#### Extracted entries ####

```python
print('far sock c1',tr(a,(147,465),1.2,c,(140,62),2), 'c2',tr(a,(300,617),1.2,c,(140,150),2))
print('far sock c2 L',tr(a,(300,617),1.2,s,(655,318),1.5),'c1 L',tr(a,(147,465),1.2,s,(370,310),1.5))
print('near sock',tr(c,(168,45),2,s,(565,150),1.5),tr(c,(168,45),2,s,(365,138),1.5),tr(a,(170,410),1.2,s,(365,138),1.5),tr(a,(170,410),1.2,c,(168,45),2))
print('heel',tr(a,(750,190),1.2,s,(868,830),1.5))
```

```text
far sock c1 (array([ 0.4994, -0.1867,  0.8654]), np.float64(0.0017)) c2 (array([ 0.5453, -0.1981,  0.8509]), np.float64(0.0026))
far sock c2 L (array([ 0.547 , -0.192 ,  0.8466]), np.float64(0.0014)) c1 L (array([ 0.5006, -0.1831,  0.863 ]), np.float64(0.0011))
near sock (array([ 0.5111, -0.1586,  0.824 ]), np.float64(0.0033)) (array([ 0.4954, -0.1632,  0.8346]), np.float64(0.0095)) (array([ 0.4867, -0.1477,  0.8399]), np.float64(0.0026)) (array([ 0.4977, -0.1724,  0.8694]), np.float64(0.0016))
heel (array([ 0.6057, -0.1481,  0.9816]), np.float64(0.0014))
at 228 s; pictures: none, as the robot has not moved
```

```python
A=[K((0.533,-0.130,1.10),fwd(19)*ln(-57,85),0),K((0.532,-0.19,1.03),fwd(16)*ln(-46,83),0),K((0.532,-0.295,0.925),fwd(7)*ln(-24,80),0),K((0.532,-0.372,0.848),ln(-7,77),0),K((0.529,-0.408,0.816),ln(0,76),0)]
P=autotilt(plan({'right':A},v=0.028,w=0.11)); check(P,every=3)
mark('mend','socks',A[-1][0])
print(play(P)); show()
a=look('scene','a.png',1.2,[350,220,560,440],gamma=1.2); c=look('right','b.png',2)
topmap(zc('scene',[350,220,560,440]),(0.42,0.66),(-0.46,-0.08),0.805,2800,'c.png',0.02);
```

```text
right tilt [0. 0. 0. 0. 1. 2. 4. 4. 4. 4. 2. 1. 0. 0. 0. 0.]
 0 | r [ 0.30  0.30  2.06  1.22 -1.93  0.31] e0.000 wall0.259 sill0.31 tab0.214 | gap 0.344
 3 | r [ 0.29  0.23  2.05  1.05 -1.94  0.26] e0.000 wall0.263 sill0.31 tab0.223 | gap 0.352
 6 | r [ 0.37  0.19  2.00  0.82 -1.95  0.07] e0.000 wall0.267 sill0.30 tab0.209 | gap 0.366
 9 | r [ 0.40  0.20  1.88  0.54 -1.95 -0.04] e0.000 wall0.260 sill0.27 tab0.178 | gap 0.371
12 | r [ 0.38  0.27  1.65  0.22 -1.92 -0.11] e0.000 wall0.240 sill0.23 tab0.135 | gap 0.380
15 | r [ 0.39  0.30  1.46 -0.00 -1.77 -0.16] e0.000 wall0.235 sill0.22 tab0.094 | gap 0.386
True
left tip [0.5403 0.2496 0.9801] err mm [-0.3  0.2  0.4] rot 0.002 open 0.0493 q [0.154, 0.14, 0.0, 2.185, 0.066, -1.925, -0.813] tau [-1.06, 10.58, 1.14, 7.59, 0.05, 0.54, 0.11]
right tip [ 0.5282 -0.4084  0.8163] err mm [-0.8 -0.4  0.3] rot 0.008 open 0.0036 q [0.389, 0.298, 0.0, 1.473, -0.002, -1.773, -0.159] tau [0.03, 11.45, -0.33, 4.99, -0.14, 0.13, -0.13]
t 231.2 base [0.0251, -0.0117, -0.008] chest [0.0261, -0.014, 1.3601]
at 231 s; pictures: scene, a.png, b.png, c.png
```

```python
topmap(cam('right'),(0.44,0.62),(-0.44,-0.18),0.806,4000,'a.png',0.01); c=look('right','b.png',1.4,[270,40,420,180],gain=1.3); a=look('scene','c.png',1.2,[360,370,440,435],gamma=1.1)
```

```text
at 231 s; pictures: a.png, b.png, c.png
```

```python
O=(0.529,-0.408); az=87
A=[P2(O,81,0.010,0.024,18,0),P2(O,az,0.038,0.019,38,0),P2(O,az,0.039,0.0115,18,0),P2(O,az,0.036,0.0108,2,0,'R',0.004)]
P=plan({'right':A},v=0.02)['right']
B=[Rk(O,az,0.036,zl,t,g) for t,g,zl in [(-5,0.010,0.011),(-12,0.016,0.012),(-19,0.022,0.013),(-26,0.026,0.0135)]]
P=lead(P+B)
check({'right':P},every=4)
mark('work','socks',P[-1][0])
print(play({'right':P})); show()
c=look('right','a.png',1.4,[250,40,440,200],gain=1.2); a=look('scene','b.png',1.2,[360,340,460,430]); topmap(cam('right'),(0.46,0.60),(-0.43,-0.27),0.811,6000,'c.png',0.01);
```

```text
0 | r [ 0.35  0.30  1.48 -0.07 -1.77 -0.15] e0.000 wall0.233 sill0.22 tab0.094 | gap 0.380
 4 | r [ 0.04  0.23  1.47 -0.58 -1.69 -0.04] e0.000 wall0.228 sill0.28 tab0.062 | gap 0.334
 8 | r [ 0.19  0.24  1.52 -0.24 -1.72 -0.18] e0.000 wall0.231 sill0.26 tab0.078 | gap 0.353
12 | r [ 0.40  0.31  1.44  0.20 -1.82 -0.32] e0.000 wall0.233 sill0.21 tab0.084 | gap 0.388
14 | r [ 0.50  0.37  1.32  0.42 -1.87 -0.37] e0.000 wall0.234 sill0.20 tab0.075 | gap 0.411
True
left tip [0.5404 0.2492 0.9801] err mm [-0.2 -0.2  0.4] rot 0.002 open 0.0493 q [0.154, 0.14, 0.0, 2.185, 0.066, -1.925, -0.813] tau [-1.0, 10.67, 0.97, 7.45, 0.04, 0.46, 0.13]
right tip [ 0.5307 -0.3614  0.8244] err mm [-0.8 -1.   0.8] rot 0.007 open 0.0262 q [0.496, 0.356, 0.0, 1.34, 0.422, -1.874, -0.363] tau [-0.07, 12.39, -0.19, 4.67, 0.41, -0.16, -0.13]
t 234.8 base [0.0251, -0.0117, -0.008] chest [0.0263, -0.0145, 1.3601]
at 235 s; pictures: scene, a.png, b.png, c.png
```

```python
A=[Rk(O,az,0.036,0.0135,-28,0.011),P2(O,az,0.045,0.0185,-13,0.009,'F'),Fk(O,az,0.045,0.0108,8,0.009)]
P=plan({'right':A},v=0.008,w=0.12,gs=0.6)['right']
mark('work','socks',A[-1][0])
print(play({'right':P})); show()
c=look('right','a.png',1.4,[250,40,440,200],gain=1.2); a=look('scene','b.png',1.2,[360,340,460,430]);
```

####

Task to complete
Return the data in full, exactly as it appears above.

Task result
```python
print('far sock c1',tr(a,(147,465),1.2,c,(140,62),2), 'c2',tr(a,(300,617),1.2,c,(140,150),2))
print('far sock c2 L',tr(a,(300,617),1.2,s,(655,318),1.5),'c1 L',tr(a,(147,465),1.2,s,(370,310),1.5))
print('near sock',tr(c,(168,45),2,s,(565,150),1.5),tr(c,(168,45),2,s,(365,138),1.5),tr(a,(170,410),1.2,s,(365,138),1.5),tr(a,(170,410),1.2,c,(168,45),2))
print('heel',tr(a,(750,190),1.2,s,(868,830),1.5))
```

```text
far sock c1 (array([ 0.4994, -0.1867,  0.8654]), np.float64(0.0017)) c2 (array([ 0.5453, -0.1981,  0.8509]), np.float64(0.0026))
far sock c2 L (array([ 0.547 , -0.192 ,  0.8466]), np.float64(0.0014)) c1 L (array([ 0.5006, -0.1831,  0.863 ]), np.float64(0.0011))
near sock (array([ 0.5111, -0.1586,  0.824 ]), np.float64(0.0033)) (array([ 0.4954, -0.1632,  0.8346]), np.float64(0.0095)) (array([ 0.4867, -0.1477,  0.8399]), np.float64(0.0026)) (array([ 0.4977, -0.1724,  0.8694]), np.float64(0.0016))
heel (array([ 0.6057, -0.1481,  0.9816]), np.float64(0.0014))
at 228 s; pictures: none, as the robot has not moved
```

```python
A=[K((0.533,-0.130,1.10),fwd(19)*ln(-57,85),0),K((0.532,-0.19,1.03),fwd(16)*ln(-46,83),0),K((0.532,-0.295,0.925),fwd(7)*ln(-24,80),0),K((0.532,-0.372,0.848),ln(-7,77),0),K((0.529,-0.408,0.816),ln(0,76),0)]
P=autotilt(plan({'right':A},v=0.028,w=0.11)); check(P,every=3)
mark('mend','socks',A[-1][0])
print(play(P)); show()
a=look('scene','a.png',1.2,[350,220,560,440],gamma=1.2); c=look('right','b.png',2)
topmap(zc('scene',[350,220,560,440]),(0.42,0.66),(-0.46,-0.08),0.805,2800,'c.png',0.02);
```

```text
right tilt [0. 0. 0. 0. 1. 2. 4. 4. 4. 4. 2. 1. 0. 0. 0. 0.]
 0 | r [ 0.30  0.30  2.06  1.22 -1.93  0.31] e0.000 wall0.259 sill0.31 tab0.214 | gap 0.344
 3 | r [ 0.29  0.23  2.05  1.05 -1.94  0.26] e0.000 wall0.263 sill0.31 tab0.223 | gap 0.352
 6 | r [ 0.37  0.19  2.00  0.82 -1.95  0.07] e0.000 wall0.267 sill0.30 tab0.209 | gap 0.366
 9 | r [ 0.40  0.20  1.88  0.54 -1.95 -0.04] e0.000 wall0.260 sill0.27 tab0.178 | gap 0.371
12 | r [ 0.38  0.27  1.65  0.22 -1.92 -0.11] e0.000 wall0.240 sill0.23 tab0.135 | gap 0.380
15 | r [ 0.39  0.30  1.46 -0.00 -1.77 -0.16] e0.000 wall0.235 sill0.22 tab0.094 | gap 0.386
True
left tip [0.5403 0.2496 0.9801] err mm [-0.3  0.2  0.4] rot 0.002 open 0.0493 q [0.154, 0.14, 0.0, 2.185, 0.066, -1.925, -0.813] tau [-1.06, 10.58, 1.14, 7.59, 0.05, 0.54, 0.11]
right tip [ 0.5282 -0.4084  0.8163] err mm [-0.8 -0.4  0.3] rot 0.008 open 0.0036 q [0.389, 0.298, 0.0, 1.473, -0.002, -1.773, -0.159] tau [0.03, 11.45, -0.33, 4.99, -0.14, 0.13, -0.13]
t 231.2 base [0.0251, -0.0117, -0.008] chest [0.0261, -0.014, 1.3601]
at 231 s; pictures: scene, a.png, b.png, c.png
```

```python
topmap(cam('right'),(0.44,0.62),(-0.44,-0.18),0.806,4000,'a.png',0.01); c=look('right','b.png',1.4,[270,40,420,180],gain=1.3); a=look('scene','c.png',1.2,[360,370,440,435],gamma=1.1)
```

```text
at 231 s; pictures: a.png, b.png, c.png
```

```python
O=(0.529,-0.408); az=87
A=[P2(O,81,0.010,0.024,18,0),P2(O,az,0.038,0.019,38,0),P2(O,az,0.039,0.0115,18,0),P2(O,az,0.036,0.0108,2,0,'R',0.004)]
P=plan({'right':A},v=0.02)['right']
B=[Rk(O,az,0.036,zl,t,g) for t,g,zl in [(-5,0.010,0.011),(-12,0.016,0.012),(-19,0.022,0.013),(-26,0.026,0.0135)]]
P=lead(P+B)
check({'right':P},every=4)
mark('work','socks',P[-1][0])
print(play({'right':P})); show()
c=look('right','a.png',1.4,[250,40,440,200],gain=1.2); a=look('scene','b.png',1.2,[360,340,460,430]); topmap(cam('right'),(0.46,0.60),(-0.43,-0.27),0.811,6000,'c.png',0.01);
```

```text
0 | r [ 0.35  0.30  1.48 -0.07 -1.77 -0.15] e0.000 wall0.233 sill0.22 tab0.094 | gap 0.380
 4 | r [ 0.04  0.23  1.47 -0.58 -1.69 -0.04] e0.000 wall0.228 sill0.28 tab0.062 | gap 0.334
 8 | r [ 0.19  0.24  1.52 -0.24 -1.72 -0.18] e0.000 wall0.231 sill0.26 tab0.078 | gap 0.353
12 | r [ 0.40  0.31  1.44  0.20 -1.82 -0.32] e0.000 wall0.233 sill0.21 tab0.084 | gap 0.388
14 | r [ 0.50  0.37  1.32  0.42 -1.87 -0.37] e0.000 wall0.234 sill0.20 tab0.075 | gap 0.411
True
left tip [0.5404 0.2492 0.9801] err mm [-0.2 -0.2  0.4] rot 0.002 open 0.0493 q [0.154, 0.14, 0.0, 2.185, 0.066, -1.925, -0.813] tau [-1.0, 10.67, 0.97, 7.45, 0.04, 0.46, 0.13]
right tip [ 0.5307 -0.3614  0.8244] err mm [-0.8 -1.   0.8] rot 0.007 open 0.0262 q [0.496, 0.356, 0.0, 1.34, 0.422, -1.874, -0.363] tau [-0.07, 12.39, -0.19, 4.67, 0.41, -0.16, -0.13]
t 234.8 base [0.0251, -0.0117, -0.008] chest [0.0263, -0.0145, 1.3601]
at 235 s; pictures: scene, a.png, b.png, c.png
```

```python
A=[Rk(O,az,0.036,0.0135,-28,0.011),P2(O,az,0.045,0.0185,-13,0.009,'F'),Fk(O,az,0.045,0.0108,8,0.009)]
P=plan({'right':A},v=0.008,w=0.12,gs=0.6)['right']
mark('work','socks',A[-1][0])
print(play({'right':P})); show()
c=look('right','a.png',1.4,[250,40,440,200],gain=1.2); a=look('scene','b.png',1.2,[360,340,460,430]);
```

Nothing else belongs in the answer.